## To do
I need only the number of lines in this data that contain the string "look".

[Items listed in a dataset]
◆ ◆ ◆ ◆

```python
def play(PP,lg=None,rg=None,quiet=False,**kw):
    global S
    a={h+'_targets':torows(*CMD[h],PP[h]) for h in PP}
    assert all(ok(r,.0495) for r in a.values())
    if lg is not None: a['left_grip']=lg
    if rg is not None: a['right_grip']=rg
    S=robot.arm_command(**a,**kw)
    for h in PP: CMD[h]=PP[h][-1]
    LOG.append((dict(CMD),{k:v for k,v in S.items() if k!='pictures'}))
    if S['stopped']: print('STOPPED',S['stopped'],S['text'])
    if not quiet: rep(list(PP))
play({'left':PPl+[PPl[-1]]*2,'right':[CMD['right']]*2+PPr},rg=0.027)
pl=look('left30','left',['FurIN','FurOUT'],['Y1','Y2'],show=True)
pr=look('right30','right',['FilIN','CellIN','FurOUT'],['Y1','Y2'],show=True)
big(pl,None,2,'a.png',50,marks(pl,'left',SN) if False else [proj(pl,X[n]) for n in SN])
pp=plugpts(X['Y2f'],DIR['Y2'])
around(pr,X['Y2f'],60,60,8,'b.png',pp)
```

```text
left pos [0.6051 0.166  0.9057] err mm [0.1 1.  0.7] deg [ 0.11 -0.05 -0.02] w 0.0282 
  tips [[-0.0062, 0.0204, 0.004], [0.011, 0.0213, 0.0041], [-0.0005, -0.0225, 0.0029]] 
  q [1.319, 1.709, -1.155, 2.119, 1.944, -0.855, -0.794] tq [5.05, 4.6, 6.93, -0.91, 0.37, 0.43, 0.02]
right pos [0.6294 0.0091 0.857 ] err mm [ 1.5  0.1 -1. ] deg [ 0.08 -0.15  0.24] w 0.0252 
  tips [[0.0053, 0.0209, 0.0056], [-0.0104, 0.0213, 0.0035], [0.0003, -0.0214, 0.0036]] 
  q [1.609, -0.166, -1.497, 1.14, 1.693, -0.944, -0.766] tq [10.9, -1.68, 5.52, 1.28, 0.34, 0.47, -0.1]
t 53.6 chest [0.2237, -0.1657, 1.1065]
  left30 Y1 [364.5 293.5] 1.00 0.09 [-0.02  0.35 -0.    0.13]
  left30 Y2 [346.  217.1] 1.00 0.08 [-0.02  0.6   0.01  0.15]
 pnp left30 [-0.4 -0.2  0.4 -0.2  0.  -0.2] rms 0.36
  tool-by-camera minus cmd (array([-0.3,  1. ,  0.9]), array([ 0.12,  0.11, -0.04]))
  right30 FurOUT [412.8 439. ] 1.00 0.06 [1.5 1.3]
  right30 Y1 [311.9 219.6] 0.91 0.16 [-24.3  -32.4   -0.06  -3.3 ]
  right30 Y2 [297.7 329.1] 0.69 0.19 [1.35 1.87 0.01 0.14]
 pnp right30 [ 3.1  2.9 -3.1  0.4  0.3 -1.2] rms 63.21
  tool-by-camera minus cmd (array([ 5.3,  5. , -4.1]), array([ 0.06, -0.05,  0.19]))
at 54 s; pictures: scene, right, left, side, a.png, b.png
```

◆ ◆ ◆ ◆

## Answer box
2